By Isabella Bullock ’19
It’s apple season and there are apple trees in the courtyard that many staples students are eating from.
According to Michael Aitkenhead, the advisor of The Green Club and a horticulture teacher, the trees were planted at Staples about 10 years ago, when Bridgeport’s Green Village Initiative donated fruit trees to the school.
“They [Green Village Initiative] were involved in purchasing and getting the Staples garden installed,” Aitkenhead said. “As an additional project, they got their hands on some fruit trees and got the approval to plant them in the courtyard.”
Green Village Initiative wanted students to be able to pick fresh, organic fruit in a comfortable and beautiful environment. “The apples and so forth have grown pretty well, and kids have been eating them and it serves its purpose over the years,” Aitkenhead said.
The trees are tended by The Green Club, a club whose motive is to create a better environment. Last year the club took it upon themselves to clean up the courtyard and the plant life in the area. “We wanted to take care of it ourselves instead of seeing it grow out and become unkempt,” Georgina Nelson ’19 said.

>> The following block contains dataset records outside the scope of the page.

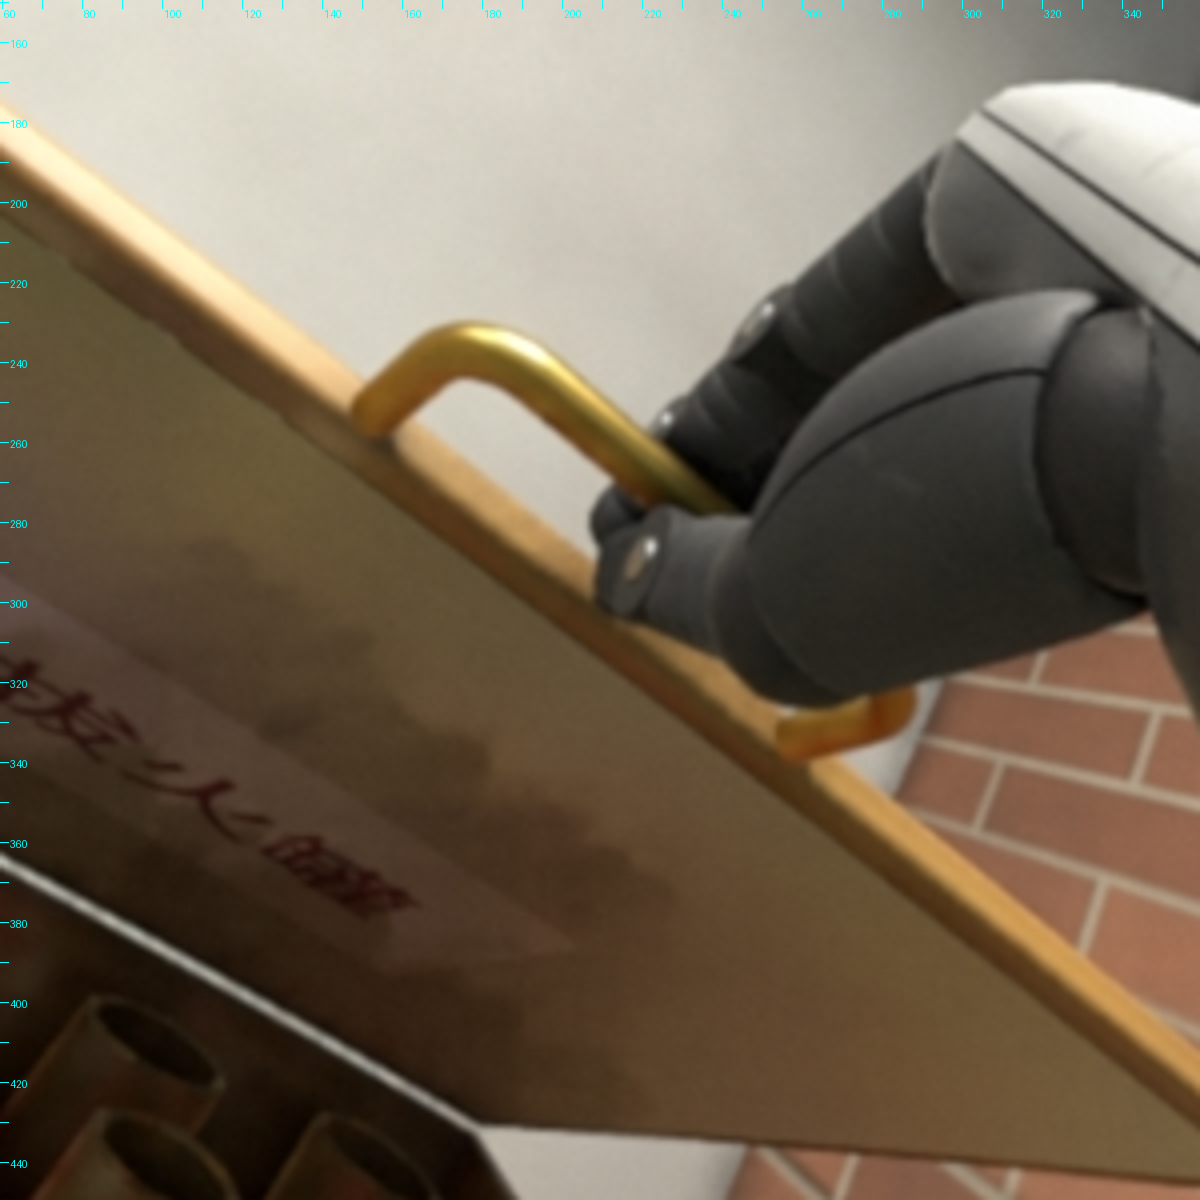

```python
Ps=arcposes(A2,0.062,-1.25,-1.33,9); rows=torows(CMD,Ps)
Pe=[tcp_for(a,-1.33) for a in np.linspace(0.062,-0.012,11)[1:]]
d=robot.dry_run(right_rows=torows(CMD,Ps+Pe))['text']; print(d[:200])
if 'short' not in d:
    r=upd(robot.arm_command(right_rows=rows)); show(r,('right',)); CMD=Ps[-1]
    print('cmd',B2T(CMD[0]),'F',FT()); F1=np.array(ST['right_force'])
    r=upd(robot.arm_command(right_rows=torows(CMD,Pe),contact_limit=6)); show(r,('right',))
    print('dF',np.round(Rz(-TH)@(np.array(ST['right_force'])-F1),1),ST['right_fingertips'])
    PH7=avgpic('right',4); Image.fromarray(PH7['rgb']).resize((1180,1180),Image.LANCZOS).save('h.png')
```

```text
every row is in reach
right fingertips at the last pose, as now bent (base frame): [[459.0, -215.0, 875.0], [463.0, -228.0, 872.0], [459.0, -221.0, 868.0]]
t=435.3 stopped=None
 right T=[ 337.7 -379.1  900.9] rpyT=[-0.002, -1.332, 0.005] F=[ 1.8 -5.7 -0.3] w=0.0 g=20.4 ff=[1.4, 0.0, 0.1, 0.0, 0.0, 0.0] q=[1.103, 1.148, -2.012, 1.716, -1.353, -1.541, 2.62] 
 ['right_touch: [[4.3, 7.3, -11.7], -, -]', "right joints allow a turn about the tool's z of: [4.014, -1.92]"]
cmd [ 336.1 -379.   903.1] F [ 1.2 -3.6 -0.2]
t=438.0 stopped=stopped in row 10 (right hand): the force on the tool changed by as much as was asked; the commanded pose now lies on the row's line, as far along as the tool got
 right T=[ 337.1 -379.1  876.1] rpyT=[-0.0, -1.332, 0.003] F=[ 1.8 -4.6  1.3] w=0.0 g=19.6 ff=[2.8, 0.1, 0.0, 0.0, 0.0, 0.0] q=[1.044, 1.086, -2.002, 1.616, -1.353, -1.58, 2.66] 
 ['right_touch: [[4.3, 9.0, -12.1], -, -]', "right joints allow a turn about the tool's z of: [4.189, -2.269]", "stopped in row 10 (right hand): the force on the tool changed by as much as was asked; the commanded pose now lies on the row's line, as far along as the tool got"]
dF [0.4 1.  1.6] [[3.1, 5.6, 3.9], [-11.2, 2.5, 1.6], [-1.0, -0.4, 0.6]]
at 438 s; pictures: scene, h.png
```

The club’s services are utilized whenever the courtyard is in need of trimming. “We needed [the courtyard] clean for graduation,” Karen Romano, the Secretary to the Principal said when recalling the last time The Green Club tended to the trees.
Aitkenhead brought his horticulture class to prune and tend the trees in order to keep them alive and continue to produce fruit.
Some students have even eaten the apples. “The apples were really good,” Dean Morrow ’21 said. “They tasted fresh.”